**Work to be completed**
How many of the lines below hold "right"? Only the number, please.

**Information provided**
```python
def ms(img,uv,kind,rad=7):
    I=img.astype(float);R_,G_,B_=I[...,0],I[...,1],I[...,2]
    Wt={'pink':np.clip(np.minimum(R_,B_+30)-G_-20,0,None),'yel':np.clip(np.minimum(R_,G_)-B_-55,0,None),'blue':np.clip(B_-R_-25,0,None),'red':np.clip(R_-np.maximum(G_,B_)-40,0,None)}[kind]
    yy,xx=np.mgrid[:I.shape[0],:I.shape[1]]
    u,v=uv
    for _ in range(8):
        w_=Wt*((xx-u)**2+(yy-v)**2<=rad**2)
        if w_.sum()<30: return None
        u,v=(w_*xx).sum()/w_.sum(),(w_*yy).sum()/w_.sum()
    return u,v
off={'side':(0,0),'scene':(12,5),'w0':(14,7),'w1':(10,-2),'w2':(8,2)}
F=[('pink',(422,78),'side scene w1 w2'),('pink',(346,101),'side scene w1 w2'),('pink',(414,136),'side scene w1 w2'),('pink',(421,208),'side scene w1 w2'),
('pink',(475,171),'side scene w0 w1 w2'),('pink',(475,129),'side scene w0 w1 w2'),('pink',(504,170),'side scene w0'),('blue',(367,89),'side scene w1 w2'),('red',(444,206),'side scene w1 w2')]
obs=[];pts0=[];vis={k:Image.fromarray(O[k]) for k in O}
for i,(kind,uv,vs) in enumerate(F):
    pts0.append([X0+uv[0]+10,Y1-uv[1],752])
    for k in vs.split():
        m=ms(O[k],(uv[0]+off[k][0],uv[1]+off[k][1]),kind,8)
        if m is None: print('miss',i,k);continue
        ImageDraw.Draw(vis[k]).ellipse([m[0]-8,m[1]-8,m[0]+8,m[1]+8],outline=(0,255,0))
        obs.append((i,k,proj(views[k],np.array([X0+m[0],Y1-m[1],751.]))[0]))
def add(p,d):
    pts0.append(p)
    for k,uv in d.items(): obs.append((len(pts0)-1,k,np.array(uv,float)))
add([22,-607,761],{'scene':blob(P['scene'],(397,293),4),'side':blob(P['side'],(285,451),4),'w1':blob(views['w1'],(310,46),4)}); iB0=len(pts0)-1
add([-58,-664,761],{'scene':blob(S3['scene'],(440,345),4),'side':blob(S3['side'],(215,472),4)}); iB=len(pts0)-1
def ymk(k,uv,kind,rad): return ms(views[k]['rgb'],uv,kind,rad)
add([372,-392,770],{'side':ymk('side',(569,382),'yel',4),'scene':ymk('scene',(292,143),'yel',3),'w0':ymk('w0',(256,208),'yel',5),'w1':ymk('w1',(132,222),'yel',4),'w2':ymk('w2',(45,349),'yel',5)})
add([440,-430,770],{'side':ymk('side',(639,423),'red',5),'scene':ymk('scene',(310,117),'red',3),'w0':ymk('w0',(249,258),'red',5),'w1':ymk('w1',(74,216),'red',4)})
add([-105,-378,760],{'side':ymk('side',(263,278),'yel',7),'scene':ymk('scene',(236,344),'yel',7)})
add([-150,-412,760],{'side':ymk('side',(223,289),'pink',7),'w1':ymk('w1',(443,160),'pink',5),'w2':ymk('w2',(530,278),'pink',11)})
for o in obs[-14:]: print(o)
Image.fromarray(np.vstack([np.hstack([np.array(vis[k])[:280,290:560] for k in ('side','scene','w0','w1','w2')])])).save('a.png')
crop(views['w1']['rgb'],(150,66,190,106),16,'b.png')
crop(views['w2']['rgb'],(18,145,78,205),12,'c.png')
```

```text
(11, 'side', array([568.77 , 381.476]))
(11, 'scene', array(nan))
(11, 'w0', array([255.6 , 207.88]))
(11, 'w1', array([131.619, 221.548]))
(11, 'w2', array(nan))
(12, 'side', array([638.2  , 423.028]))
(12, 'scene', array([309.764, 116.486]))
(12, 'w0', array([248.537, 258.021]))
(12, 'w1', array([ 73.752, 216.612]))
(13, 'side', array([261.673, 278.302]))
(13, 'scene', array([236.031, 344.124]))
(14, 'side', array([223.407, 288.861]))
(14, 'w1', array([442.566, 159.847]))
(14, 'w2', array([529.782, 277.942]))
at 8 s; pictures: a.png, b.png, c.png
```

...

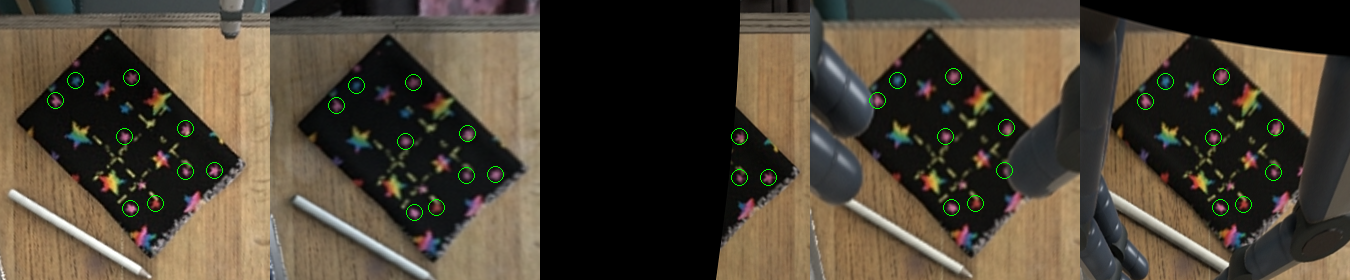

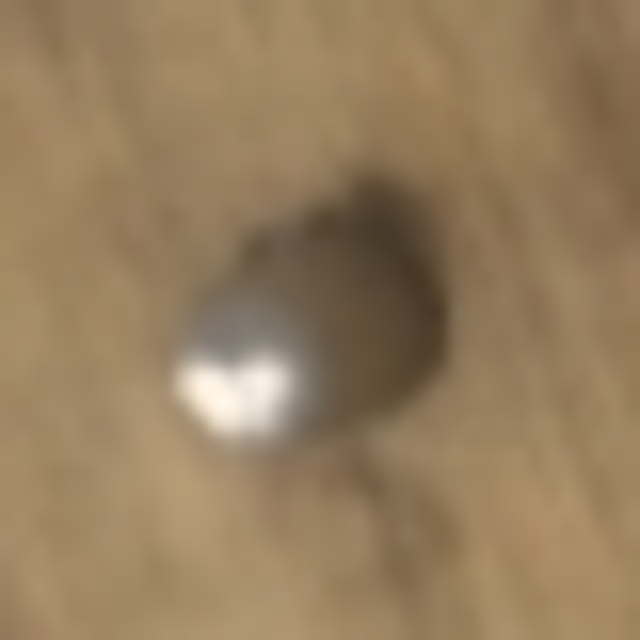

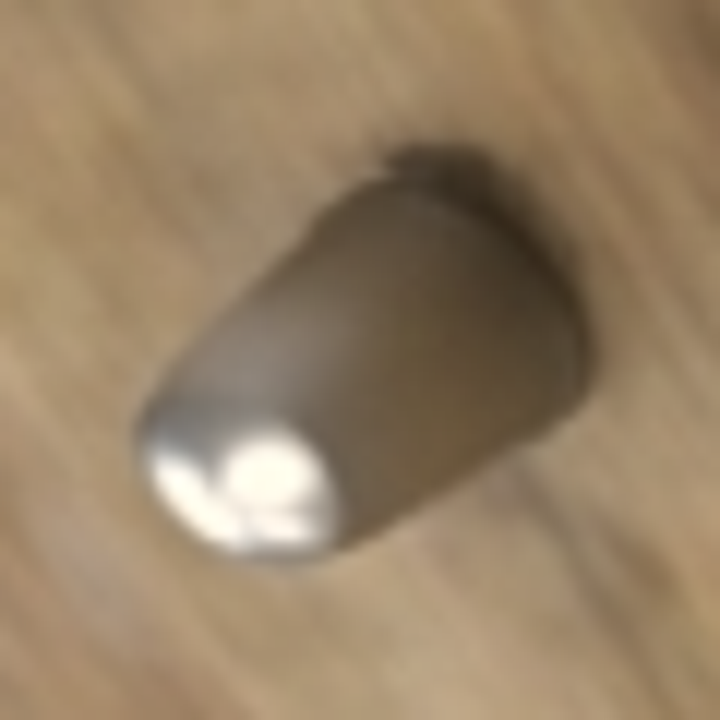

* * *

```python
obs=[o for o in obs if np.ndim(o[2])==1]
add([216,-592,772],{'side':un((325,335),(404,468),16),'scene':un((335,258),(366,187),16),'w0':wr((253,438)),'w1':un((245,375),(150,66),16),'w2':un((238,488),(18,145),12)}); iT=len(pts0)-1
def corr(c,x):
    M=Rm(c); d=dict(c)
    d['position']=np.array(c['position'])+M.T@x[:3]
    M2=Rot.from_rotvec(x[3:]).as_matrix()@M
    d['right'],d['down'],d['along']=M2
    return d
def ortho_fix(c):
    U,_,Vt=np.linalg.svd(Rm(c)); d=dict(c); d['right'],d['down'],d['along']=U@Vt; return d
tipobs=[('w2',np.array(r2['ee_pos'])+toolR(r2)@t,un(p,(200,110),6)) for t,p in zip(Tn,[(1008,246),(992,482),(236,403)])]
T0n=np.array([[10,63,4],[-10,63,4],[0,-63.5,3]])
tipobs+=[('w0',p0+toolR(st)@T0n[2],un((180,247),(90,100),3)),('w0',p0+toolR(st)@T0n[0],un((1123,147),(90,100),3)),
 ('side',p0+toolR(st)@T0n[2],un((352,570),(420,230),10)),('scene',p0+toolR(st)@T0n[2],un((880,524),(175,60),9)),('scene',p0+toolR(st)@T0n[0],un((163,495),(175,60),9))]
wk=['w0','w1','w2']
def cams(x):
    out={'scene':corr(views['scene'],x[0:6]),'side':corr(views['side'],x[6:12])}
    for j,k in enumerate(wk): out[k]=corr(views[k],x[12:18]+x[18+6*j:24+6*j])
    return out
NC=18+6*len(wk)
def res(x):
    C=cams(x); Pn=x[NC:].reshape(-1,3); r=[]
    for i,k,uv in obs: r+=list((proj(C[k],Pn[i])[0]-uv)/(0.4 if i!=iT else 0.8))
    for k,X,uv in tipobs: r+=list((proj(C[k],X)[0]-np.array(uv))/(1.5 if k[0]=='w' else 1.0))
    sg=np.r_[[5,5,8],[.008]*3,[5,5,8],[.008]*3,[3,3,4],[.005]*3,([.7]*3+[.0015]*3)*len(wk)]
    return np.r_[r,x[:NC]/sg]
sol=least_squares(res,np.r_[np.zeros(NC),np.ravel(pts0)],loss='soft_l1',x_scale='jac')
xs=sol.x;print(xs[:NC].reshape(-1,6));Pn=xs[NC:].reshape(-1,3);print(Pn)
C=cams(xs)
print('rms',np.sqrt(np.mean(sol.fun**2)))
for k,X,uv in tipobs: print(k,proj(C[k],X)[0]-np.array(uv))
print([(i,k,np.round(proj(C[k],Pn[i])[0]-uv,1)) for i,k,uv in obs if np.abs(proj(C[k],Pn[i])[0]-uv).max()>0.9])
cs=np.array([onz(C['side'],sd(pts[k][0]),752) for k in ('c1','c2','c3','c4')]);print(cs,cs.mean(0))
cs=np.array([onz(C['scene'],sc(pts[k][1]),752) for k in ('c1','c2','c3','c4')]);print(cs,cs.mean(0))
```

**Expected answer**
2